Or if you chuck you cold water in at the start you knock down the temperature REALLY quick initially, which gets rid of any ongoing DMS production (a minor concern) and gives you maximum cold break for possibly cleaner and more stable beer. Nothing major but possibly useful tweaks.


Thanks for that.

No loss with the avatar - I haven't bothered uploading an image. It will give me something to do one day when I'm bored.

It's good to know areation is not worth worrying about for me.

Thanks all.
 
I used to splash my concentrated extract wort into the fermenter through a stocking, never had a wet cardboard taste.

Think about it, if aeration of the wort while it's hot was such an issue, we'd simmer our wort instead of getting a vigorous boil going on.


People misinterpret this all the time.

HSA absolutely, 100% happens - there is no debate about this, it occurs and occurs in measurable and observable ways.

The debate is not about whether it happens or not, its about whether it affects the flavour stability of your final beer - and its not the upfront flavour we are talking about ... its the flavor stability that it might affect.

So if you made a beer - and you kegged it up and drank it and it didn't taste like cardboard (only one of the possible flavours that HSA might contribute) then that says absolutely nothing whatsoever about whether the beer was effected by HSA or not. It says merely that your beer was not noticeably stale when you drank it. Every beer will stale eventually - HSA would influence how quickly the beer became stale and perhaps the type of aged characters it displayed, not whether it staled at all.

So a beer that was negatively influenced by HSA might start to display aged characters at 3 or 4 months - whereas all other things being equal a beer that had been treated with more care to avoid HSA might last 4 or 5 months before they showed. That's the sort of difference that HSA might make.

But - the difference other things can make to the shelf life of your beer, is so much more massive, that HSA is small potatoes. Post fermentation oxygen is insanely more important, as is storage temperature. Listen to that Brew Strong episode someone linked to above - it gives a lovely explanation.

If you don't make a starter, don't control your fermentation temperature, don't flush vessels and lines with C02 during transfers, don't have exceptional bottling practices and don't store all your beer in a fridge once its finished - then there are at least five things on your list of improvements to make, that are massively more important to the flavour stability of your beer than is HSA.
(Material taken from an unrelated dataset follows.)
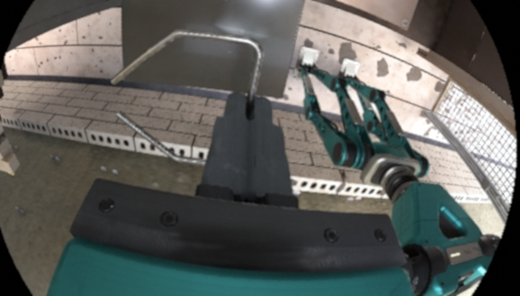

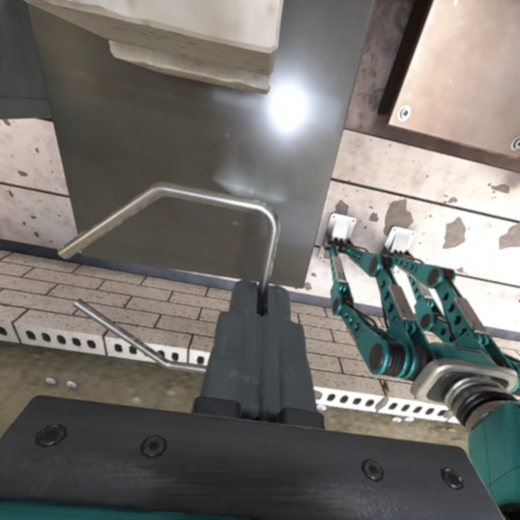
So HSA isn't a crock - its a perfectly valid phenomenon - that in all probability has bugger all to do with anything you might notice in your home brewed beer.
 
People misinterpret this all the time.

HSA absolutely, 100% happens - there is no debate about this, it occurs and occurs in measurable and observable ways.
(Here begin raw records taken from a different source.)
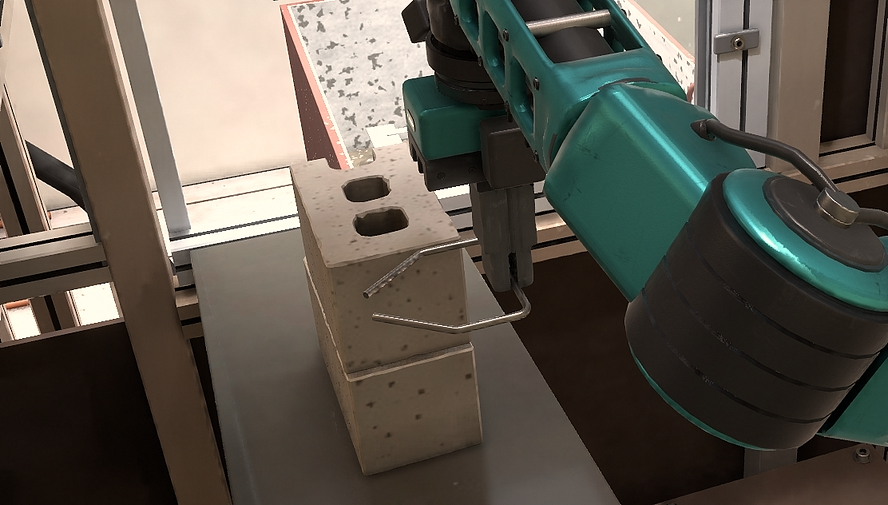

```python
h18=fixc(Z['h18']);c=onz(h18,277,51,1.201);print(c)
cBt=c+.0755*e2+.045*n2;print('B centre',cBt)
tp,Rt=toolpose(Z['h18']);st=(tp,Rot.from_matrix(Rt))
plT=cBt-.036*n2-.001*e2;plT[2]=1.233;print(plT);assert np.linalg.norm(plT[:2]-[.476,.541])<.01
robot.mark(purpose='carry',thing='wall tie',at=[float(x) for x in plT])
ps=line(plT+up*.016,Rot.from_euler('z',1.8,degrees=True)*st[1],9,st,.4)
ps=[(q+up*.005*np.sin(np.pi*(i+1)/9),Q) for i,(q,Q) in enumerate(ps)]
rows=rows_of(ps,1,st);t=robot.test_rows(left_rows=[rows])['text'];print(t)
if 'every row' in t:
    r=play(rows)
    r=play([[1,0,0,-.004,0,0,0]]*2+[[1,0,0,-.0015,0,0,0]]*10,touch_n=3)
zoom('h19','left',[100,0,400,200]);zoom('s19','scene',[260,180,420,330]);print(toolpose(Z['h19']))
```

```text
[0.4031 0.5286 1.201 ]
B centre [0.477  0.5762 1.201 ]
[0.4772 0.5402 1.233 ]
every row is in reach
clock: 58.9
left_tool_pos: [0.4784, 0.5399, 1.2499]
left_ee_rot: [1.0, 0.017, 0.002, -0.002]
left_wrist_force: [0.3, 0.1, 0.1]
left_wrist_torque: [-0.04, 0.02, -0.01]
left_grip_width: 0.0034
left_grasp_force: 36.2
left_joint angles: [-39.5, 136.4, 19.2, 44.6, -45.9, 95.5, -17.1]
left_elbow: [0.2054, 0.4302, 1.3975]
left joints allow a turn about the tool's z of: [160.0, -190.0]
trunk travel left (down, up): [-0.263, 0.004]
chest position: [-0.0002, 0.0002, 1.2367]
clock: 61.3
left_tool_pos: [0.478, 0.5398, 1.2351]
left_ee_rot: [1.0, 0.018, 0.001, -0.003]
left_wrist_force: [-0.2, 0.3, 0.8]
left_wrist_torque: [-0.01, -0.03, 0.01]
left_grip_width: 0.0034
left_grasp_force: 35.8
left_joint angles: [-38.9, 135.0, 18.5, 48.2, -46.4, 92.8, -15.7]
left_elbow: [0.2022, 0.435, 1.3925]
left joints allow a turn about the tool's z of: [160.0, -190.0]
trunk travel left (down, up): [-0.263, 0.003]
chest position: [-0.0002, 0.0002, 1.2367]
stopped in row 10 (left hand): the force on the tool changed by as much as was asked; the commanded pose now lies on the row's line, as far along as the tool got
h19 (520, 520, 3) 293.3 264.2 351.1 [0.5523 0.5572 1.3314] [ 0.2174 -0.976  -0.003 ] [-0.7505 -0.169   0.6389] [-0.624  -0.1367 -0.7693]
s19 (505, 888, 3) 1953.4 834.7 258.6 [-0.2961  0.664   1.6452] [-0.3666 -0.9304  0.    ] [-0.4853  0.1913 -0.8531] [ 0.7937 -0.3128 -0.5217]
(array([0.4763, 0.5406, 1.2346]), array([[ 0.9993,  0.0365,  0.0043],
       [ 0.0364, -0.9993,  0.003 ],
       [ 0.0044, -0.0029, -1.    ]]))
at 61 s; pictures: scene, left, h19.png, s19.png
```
The debate is not about whether it happens or not, its about whether it affects the flavour stability of your final beer - and its not the upfront flavour we are talking about ... its the flavor stability that it might affect.

So if you made a beer - and you kegged it up and drank it and it didn't taste like cardboard (only one of the possible flavours that HSA might contribute) then that says absolutely nothing whatsoever about whether the beer was effected by HSA or not. It says merely that your beer was not noticeably stale when you drank it. Every beer will stale eventually - HSA would influence how quickly the beer became stale and perhaps the type of aged characters it displayed, not whether it staled at all.
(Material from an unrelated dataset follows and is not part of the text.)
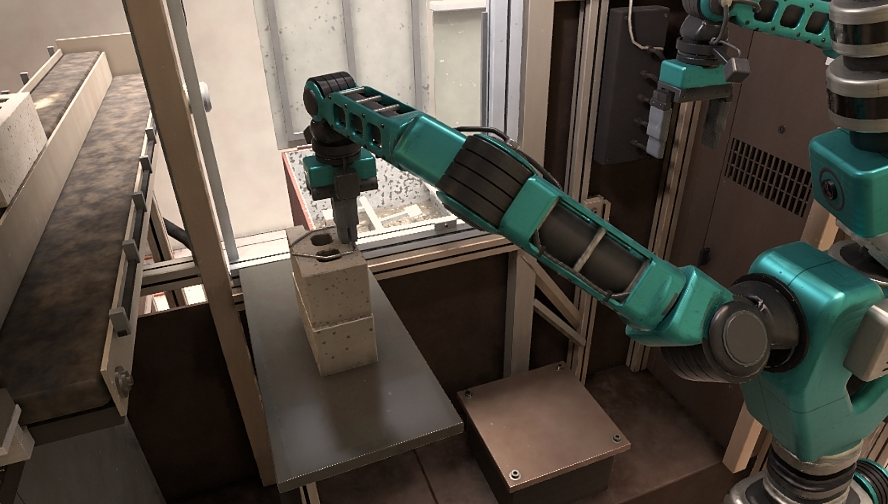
So a beer that was negatively influenced by HSA might start to display aged characters at 3 or 4 months - whereas all other things being equal a beer that had been treated with more care to avoid HSA might last 4 or 5 months before they showed. That's the sort of difference that HSA might make.

But - the difference other things can make to the shelf life of your beer, is so much more massive, that HSA is small potatoes. Post fermentation oxygen is insanely more important, as is storage temperature. Listen to that Brew Strong episode someone linked to above - it gives a lovely explanation.

If you don't make a starter, don't control your fermentation temperature, don't flush vessels and lines with C02 during transfers, don't have exceptional bottling practices and don't store all your beer in a fridge once its finished - then there are at least five things on your list of improvements to make, that are massively more important to the flavour stability of your beer than is HSA.

So HSA isn't a crock - its a perfectly valid phenomenon - that in all probability has bugger all to do with anything you might notice in your home brewed beer.


If any of my beers lasts 3 months from the time i brew them, it's just about miraculous. Once they hit the keg, im looking at 3-4 weeks, the really standout ones are lucky to hit 2 weeks!!!. That's just by myself drinking 98% of it haha.
 
TB, I'm not questioning that it exists, but as you said, it's effect is probably negligible for most home brewers.

While I do take measures to minimise splashing these days with my AG brews (i.e. I run a hose to my NC cube that is the right length to be just above the bottom), in the grand schemes of things it is not something I stress about.
 
fair point,

its just that the way you phrased yourself, and the way a few people have talked about HSA - it seemed that there was a base level misunderstanding of what HSA was even supposed to do to your beer if it did effect it.

Sorry to use you as an example but -

"I used to splash my concentrated extract wort into the fermenter through a stocking, never had a wet cardboard taste"

Suggests to me that you would expect a beer to taste immediately of carboard if you engaged in HSA dangerous type behavior with it - and that sort of statement/sentiment is typical of what I read when I see people discussing the topic.

Even if you did taste some carboard in your beer at some point - you have no way of knowing if that is from HSA, or just from normal old oxygen ingress and age. Its not different, its just timeing, Stuff that you can only even tell, if you have such consistent technique that two different batches could reasonably be expected to age in exactly the same way over time. If you haven't got that - you haven't even got any idea if what you are experiencing is HSA or not.

Just trying to increase teh general background level of understanding out there - sorry to pick on your post as an example.

TB
 
Think about it, if aeration of the wort while it's hot was such an issue, we'd simmer our wort instead of getting a vigorous boil going on.

I have thought about it... During boiling, there is steam produced which heads skywards, there's no way of any oxygen dissolving during boiling, even less so with a rolling boil.
 
Fair call there TB, a poorly worded post on my behalf..

Adamt: That's another point there that I hadn't considered....
 
Long but very interesting explanation of HSA

Cheers mate. All those things help the understanding of people like myself wo are kind of new to the game and have a long way to go in understanding technicalities.

So once my beer is carbed up it should be in cold storage? My brews never last long but I'm wanting to change that.
 
I splash my mash cos i hate underletting, I splash my vorlauf, I splash my sparge cos I love stirring, I splash my runnings cos I hate the the hose IN the wort, I splash my chiller too fermenter because you are meant too, hmm but only below 27 degrees remember(what a wank), i splash when kegging cos I hate the hose IN my beer, i leave minimal airspace in my bottles. but

All the above negatives, as someone earlier suggested leads to instability!. The beer that was "everything" at 12 weeks is not the same beer v4 weeks later, and far more pronounced with lower alcohol beers. Yet its not chalk n cheese.

Newcastle brown, great beer when i can get it, bought a couple of stubbies the other week, on the first mouthfull the intense caramel was outstanding, have never had a better one, everything was better than usual, I then checked the date.... it was 4 months past its best by date. I put it down to instability of flavors at the time, and went back the next day and bought their last 2 stubbies.